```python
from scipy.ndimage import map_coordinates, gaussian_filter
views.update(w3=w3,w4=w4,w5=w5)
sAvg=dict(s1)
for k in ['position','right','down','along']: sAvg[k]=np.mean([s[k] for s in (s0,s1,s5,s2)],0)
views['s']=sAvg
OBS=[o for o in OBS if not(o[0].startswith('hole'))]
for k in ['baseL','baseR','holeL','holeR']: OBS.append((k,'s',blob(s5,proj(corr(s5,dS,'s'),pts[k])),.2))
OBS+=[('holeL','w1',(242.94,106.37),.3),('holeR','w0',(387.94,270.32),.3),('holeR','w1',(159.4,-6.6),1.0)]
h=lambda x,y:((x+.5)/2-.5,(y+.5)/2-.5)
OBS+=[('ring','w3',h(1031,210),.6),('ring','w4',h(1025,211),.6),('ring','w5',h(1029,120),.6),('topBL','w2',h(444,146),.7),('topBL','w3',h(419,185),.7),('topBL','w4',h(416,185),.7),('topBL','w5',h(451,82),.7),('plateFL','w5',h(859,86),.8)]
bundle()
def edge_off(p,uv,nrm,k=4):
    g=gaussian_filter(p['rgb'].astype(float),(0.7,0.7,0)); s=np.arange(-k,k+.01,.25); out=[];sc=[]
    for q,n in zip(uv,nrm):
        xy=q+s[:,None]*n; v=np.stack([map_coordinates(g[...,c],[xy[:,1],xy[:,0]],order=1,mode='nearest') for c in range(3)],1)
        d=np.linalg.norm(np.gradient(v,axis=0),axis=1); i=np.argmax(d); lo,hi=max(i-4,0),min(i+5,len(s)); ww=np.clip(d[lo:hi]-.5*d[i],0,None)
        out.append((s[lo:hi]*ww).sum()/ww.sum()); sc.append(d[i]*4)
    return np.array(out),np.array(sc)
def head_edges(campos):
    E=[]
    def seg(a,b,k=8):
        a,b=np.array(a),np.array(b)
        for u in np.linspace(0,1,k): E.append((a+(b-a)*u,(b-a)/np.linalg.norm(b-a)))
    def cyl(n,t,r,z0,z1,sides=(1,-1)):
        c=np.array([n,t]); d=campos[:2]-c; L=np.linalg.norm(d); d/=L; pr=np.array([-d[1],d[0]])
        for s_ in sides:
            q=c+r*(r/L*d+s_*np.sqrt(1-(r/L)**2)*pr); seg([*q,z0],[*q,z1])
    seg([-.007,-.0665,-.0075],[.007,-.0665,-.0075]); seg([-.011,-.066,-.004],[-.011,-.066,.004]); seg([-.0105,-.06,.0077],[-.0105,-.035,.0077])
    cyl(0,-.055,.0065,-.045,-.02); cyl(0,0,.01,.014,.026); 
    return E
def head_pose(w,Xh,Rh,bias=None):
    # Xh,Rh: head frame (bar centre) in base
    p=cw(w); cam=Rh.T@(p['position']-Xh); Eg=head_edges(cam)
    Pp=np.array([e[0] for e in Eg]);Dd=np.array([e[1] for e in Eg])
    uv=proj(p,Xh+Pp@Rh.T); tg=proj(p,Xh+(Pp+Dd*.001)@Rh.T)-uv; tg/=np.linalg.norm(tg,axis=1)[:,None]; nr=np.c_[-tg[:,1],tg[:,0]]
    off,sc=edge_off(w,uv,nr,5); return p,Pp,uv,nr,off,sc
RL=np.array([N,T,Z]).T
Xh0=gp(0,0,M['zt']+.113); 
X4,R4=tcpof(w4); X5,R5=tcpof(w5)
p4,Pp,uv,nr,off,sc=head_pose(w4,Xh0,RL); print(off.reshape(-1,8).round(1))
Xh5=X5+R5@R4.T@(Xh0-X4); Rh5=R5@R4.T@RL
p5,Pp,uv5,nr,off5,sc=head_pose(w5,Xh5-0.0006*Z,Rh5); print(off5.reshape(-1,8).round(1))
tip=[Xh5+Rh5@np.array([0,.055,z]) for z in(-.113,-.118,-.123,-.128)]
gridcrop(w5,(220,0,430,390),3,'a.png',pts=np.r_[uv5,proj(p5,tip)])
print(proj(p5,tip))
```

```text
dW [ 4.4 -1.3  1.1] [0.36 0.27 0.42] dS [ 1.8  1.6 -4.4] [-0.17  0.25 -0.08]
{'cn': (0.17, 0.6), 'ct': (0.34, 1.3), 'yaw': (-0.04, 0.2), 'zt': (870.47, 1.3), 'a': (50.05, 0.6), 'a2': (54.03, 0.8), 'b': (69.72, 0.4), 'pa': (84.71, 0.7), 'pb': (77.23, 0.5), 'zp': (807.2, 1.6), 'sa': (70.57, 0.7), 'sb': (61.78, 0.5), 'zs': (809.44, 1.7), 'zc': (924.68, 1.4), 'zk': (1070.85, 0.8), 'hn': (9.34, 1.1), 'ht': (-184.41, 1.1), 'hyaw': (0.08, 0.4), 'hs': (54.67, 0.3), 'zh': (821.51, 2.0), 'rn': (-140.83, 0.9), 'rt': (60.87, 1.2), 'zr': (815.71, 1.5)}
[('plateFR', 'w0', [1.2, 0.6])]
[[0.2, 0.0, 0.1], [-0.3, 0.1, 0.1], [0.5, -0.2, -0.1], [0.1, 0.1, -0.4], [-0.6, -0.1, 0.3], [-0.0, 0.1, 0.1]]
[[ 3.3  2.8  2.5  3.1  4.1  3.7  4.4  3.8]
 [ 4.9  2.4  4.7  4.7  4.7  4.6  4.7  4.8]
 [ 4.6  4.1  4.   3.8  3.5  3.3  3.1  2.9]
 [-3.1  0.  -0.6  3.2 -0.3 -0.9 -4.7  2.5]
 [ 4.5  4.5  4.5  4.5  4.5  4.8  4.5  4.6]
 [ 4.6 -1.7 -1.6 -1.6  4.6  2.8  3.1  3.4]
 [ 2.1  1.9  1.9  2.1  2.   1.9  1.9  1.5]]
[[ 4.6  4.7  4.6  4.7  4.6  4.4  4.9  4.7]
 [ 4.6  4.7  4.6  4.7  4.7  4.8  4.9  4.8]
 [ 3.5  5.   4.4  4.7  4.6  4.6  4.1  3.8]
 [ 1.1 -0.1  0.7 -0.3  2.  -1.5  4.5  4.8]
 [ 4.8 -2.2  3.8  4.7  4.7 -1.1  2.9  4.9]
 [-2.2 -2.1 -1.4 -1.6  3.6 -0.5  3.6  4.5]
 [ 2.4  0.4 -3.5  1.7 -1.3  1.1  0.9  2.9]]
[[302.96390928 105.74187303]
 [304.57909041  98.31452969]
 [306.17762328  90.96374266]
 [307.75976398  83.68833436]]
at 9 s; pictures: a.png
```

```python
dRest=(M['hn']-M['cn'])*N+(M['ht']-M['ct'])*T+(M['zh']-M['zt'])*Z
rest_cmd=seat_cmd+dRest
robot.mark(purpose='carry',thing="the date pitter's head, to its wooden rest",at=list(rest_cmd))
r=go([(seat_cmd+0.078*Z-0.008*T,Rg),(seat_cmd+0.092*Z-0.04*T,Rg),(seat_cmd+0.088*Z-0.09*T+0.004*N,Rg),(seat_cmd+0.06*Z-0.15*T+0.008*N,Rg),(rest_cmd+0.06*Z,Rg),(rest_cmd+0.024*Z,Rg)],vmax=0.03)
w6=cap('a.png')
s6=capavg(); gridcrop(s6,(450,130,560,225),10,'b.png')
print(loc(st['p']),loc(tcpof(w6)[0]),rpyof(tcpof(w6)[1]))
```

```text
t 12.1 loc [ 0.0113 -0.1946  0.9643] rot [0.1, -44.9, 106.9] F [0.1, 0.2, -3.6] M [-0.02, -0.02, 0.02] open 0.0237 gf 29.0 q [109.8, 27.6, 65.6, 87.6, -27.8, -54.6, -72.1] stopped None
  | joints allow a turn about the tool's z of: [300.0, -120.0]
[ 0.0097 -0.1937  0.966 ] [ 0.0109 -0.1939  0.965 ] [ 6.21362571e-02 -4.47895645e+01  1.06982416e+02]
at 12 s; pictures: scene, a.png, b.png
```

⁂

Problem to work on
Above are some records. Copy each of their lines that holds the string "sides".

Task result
    def cyl(n,t,r,z0,z1,sides=(1,-1)):
        for s_ in sides:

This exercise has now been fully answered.